Proposed Legal Shield For Accountants Faces Criticism


DOW JONES NEWSWIRES
February 28, 2008 7:30 a.m.

By Judith Burns


(This article was originally published Wednesday)

WASHINGTON (Dow Jones)--Consumer and investor advocates raised concerns Wednesday about giving new legal protections to accountants who can show they used "reasonable" professional judgment in reviewing a company's books.

An advisory committee to the Securities and Exchange Commission headed by MFS Investment Management Inc. Chairman Robert Pozen recommended such an approach in an interim report this month.  The Pozen committee is slated to issue its final report to the SEC this summer.

The idea:  have the SEC and the Public Company Accounting Oversight Board establish a clear list of do's and don'ts on exercising professional judgment, and create a "safe harbor" that protects accountants and auditors who follow the framework from SEC enforcement actions or private lawsuits.

Members of a standing PCAOB advisory committee had mixed reaction to the idea, with many criticizing it at a public meeting here Wednesday.

"There should not be a safe harbor," said Lynn Turner, the former SEC chief accountant.  He also questioned the need for a judgment framework, saying most of the proposal already appears in U.S. accounting rules or reflects common sense - something Turner said should not have to be spelled out by regulators.

Barbara Roper, the director of investor protection for the Consumer Federation of America, called the proposal a naive one that could be "easy to manipulate by the next Andy Fastow," referring to Enron Corp.'s former chief financial officer, now in prison for securities fraud.

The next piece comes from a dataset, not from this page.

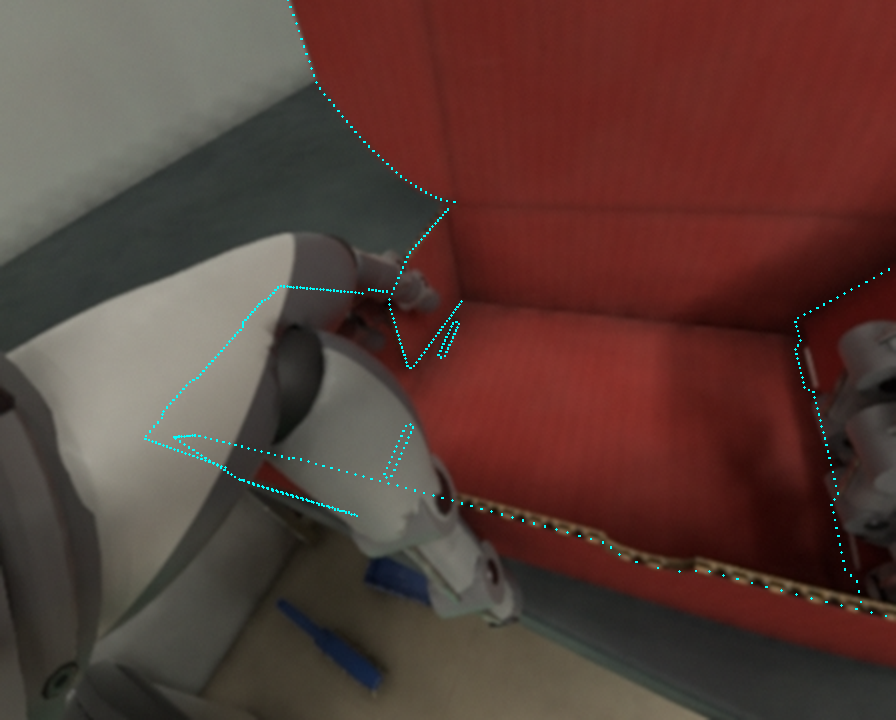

Institutional investors are likely to balk at anything that restricts the SEC's ability to bring enforcement actions, said Jeffrey Mahoney, general counsel for the Council of Institutional Investors.  He urged the SEC advisory committee to hold off on its proposal pending the release of a study of financial restatements being prepared for the U.S. Treasury Department.

Supporters of the concept said the U.S. needs a clear framework in place for accounting professionals, particularly if it considers moving to international accounting standards, which have fewer hard and fast rules than U.S. accounting.

"There is a need for this," said Vincent Coleman, a certified public accountant who is the U.S. national office professional practice leader for PricewaterhouseCoopers LLP.  Coleman said it would be helpful to have regulators acknowledge that there may be more than one right answer to complex accounting or auditing questions, and to protect accounting professionals from unreasonable second-guessing.

Accountants want clarity, not "a free pass," stressed Randy Fletchall, vice chairman of professional practice and risk management at Ernst & Young.  He also said that without a judgment framework in place, efforts to move the U.S. to international accounting "will not be successful."

Accountants who want to do the right thing may benefit from a judgment framework, but those bent on wrongdoing might exploit it, other advisory panel members cautioned. Turner compared the proposed framework to the Ten Commandments, suggesting that no matter how clear the standards are, they are sure to be broken.

Several advisory committee members urged the SEC advisory group to retool the proposed professional judgment framework and drop the idea of providing any legal protections to those who use it.

"I think where people get uptight is when you start talking safe harbors," said Joseph Carcello, a professor at the University of Tennessee in Nashville, and director of research at its corporate governance center.